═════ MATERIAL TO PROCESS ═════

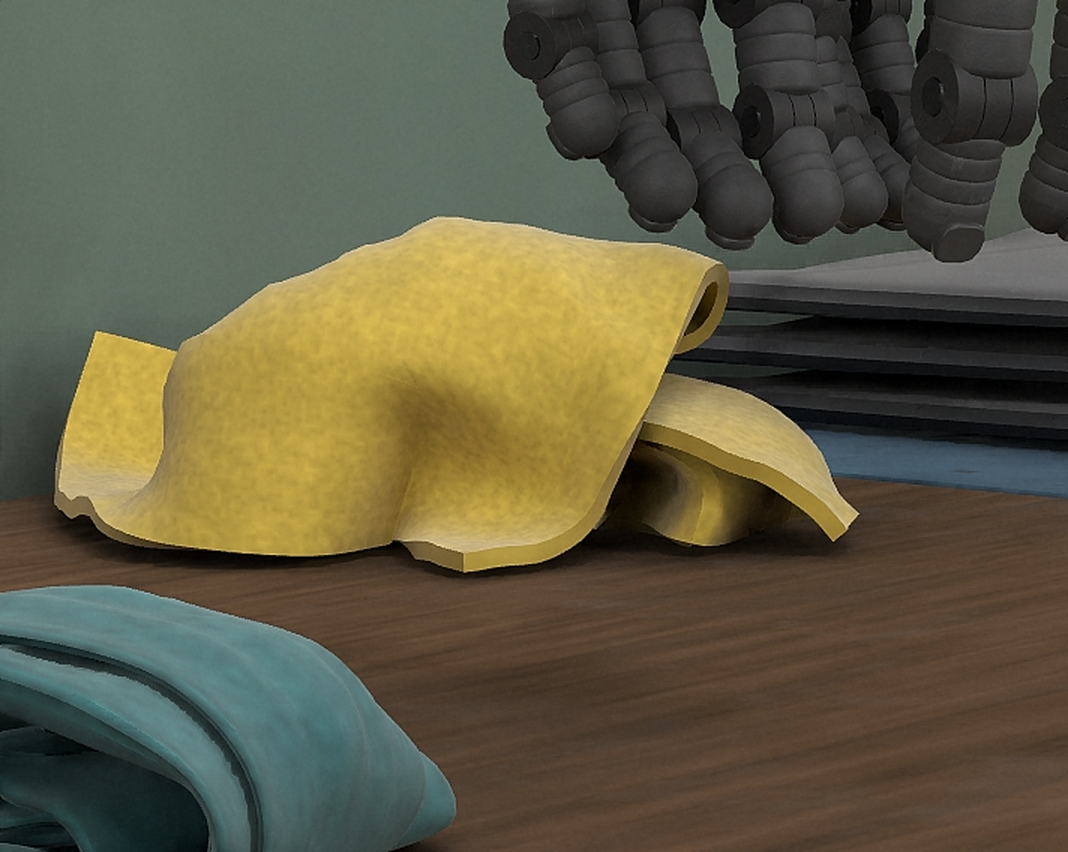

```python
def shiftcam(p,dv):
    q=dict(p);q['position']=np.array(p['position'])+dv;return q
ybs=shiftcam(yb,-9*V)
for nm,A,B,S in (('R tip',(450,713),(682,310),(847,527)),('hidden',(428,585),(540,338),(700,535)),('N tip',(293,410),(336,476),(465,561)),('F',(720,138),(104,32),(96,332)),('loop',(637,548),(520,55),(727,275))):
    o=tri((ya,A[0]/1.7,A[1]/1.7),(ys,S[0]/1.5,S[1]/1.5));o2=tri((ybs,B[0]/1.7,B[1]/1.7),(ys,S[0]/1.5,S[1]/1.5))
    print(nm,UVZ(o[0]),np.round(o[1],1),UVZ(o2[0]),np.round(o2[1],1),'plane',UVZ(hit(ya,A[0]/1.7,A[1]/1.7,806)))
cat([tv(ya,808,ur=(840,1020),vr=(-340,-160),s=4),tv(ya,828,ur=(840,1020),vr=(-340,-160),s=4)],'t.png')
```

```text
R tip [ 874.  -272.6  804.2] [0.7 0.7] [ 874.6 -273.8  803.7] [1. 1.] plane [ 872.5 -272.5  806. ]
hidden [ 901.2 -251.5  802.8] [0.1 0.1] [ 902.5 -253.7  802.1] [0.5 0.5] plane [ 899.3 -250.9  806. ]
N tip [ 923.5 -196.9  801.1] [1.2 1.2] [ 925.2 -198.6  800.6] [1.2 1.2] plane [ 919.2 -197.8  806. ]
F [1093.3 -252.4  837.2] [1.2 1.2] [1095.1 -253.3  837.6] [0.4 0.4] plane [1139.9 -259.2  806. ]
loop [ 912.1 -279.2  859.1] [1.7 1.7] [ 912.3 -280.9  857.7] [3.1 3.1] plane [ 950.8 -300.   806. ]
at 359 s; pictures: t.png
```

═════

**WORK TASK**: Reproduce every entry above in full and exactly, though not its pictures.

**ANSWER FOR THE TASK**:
```python
def shiftcam(p,dv):
    q=dict(p);q['position']=np.array(p['position'])+dv;return q
ybs=shiftcam(yb,-9*V)
for nm,A,B,S in (('R tip',(450,713),(682,310),(847,527)),('hidden',(428,585),(540,338),(700,535)),('N tip',(293,410),(336,476),(465,561)),('F',(720,138),(104,32),(96,332)),('loop',(637,548),(520,55),(727,275))):
    o=tri((ya,A[0]/1.7,A[1]/1.7),(ys,S[0]/1.5,S[1]/1.5));o2=tri((ybs,B[0]/1.7,B[1]/1.7),(ys,S[0]/1.5,S[1]/1.5))
    print(nm,UVZ(o[0]),np.round(o[1],1),UVZ(o2[0]),np.round(o2[1],1),'plane',UVZ(hit(ya,A[0]/1.7,A[1]/1.7,806)))
cat([tv(ya,808,ur=(840,1020),vr=(-340,-160),s=4),tv(ya,828,ur=(840,1020),vr=(-340,-160),s=4)],'t.png')
```

```text
R tip [ 874.  -272.6  804.2] [0.7 0.7] [ 874.6 -273.8  803.7] [1. 1.] plane [ 872.5 -272.5  806. ]
hidden [ 901.2 -251.5  802.8] [0.1 0.1] [ 902.5 -253.7  802.1] [0.5 0.5] plane [ 899.3 -250.9  806. ]
N tip [ 923.5 -196.9  801.1] [1.2 1.2] [ 925.2 -198.6  800.6] [1.2 1.2] plane [ 919.2 -197.8  806. ]
F [1093.3 -252.4  837.2] [1.2 1.2] [1095.1 -253.3  837.6] [0.4 0.4] plane [1139.9 -259.2  806. ]
loop [ 912.1 -279.2  859.1] [1.7 1.7] [ 912.3 -280.9  857.7] [3.1 3.1] plane [ 950.8 -300.   806. ]
at 359 s; pictures: t.png
```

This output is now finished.